Another is the fact that none of the major parties are willing to try and stand up for civil liberties. The state of civil liberties in the UK country terrifies me. It seems to largely be based around “If you have nothing to hide, you’ve nothing to fear” which is a frankly terrible way to run a country. Watching both Labour and the Conservatives tweak the law further and further towards a near totalitarian monitoring of every individual is deeply scary. As someone who suffered the government’s censorship of the existence of LGBTQ people as a child, who truly felt for much of their childhood that they had something to hide. A person that was disturbed by knowing that they weren’t like everyone else, and that the government had said they were bad.

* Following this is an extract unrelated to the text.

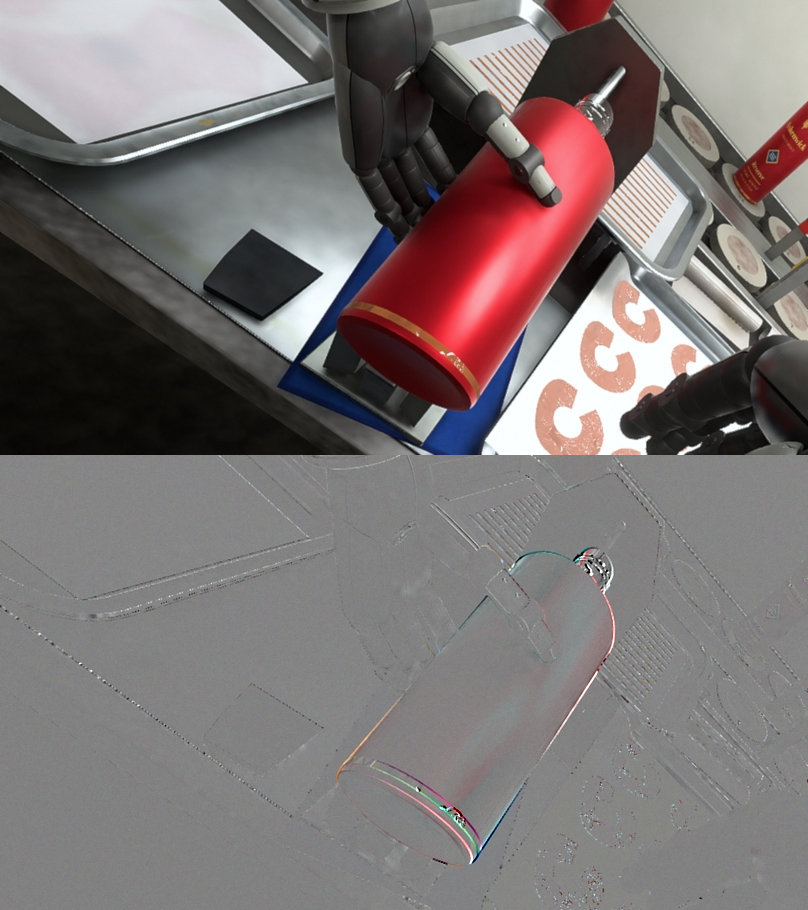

Perhaps that gives you a different perspective.
And then there’s fracking. This is a little island, and it won’t take much to fuck it up completely. Unlike much of the rest of the world we seem to be hellbent on fracking. And burying nuclear waste under an area of outstanding natural beauty. And building more nuclear power stations rather than trying to switch to any kind of sustainable future. And cutting green energy investment for no readily apparent reason (other than that some slimy politician wants a few extra quid for a few extra years).
And y’know what, I can’t deal with it anymore.

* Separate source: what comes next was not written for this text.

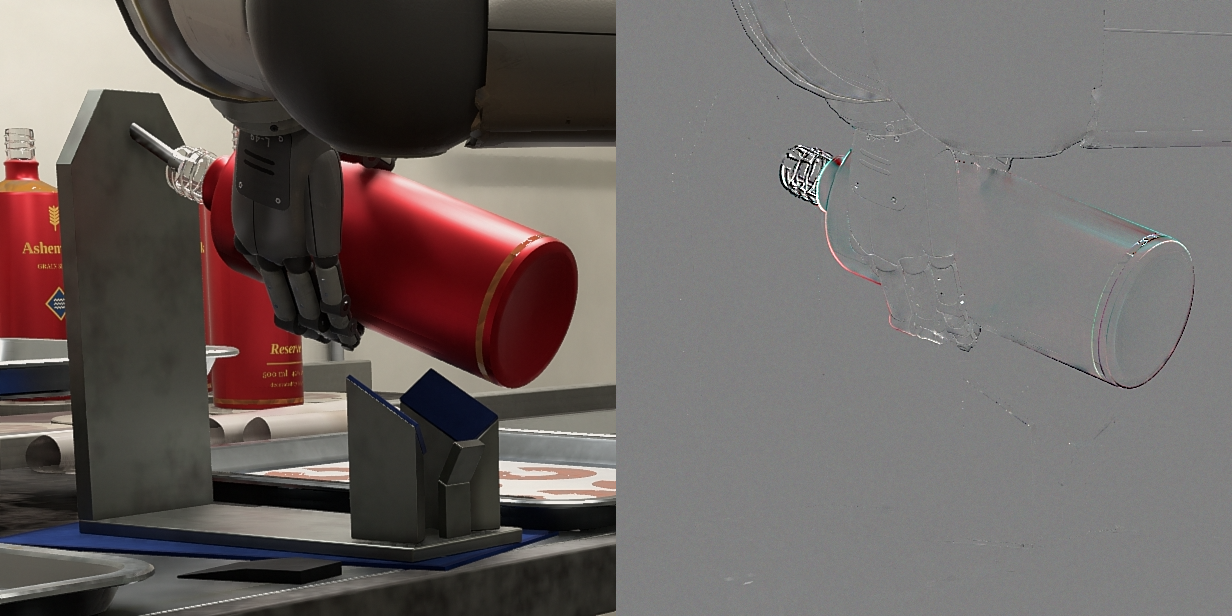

And that’s not even getting in to the way we’re treating people from countries where we committed acts so terrible the government here won’t even open the archives. Where the Empire imprisoned tens of thousands and tortured them. And we’re still standing in the way of getting any kind of reparations for the damage we did.
I can’t be in the UK any more.
So that’s why.
I don’t think America’s perfect, but it’s different. And it’s somewhere I don’t have the baggage of believing it to be my country, that should be the way I was brought up to believe it was.